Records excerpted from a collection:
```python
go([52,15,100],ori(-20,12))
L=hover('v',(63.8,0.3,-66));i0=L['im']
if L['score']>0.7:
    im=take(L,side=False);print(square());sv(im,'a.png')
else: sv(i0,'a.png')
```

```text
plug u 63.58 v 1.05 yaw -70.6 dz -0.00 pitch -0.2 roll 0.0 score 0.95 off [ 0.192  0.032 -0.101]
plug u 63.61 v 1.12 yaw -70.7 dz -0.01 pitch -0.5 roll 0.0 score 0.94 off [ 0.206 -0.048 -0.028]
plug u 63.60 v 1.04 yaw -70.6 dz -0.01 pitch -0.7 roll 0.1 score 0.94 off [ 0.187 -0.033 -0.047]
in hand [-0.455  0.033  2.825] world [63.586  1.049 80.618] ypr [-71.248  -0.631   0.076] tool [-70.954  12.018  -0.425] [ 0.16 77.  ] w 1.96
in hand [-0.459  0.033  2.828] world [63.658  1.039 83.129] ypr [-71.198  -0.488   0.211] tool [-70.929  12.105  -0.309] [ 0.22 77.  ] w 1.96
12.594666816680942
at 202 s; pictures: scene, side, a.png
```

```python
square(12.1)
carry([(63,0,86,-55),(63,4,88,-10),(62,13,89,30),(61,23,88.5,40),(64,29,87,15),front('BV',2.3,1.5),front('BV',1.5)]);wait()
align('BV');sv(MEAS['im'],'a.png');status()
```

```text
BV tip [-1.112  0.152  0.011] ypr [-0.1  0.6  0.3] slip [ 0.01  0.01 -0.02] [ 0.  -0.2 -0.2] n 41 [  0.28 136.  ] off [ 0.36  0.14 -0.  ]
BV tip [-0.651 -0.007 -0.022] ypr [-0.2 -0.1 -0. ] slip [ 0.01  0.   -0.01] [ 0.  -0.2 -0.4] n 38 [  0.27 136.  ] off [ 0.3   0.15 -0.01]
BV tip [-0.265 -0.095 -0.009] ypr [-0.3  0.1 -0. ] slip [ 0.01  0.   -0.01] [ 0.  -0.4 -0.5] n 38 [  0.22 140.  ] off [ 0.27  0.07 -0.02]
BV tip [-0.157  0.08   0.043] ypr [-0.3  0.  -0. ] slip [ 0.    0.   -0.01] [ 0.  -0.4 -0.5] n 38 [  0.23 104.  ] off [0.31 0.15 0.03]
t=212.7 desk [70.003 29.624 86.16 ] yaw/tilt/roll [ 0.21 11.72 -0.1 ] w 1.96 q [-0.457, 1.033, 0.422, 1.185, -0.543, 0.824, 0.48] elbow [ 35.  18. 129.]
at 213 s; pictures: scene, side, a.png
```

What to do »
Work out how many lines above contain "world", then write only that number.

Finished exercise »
2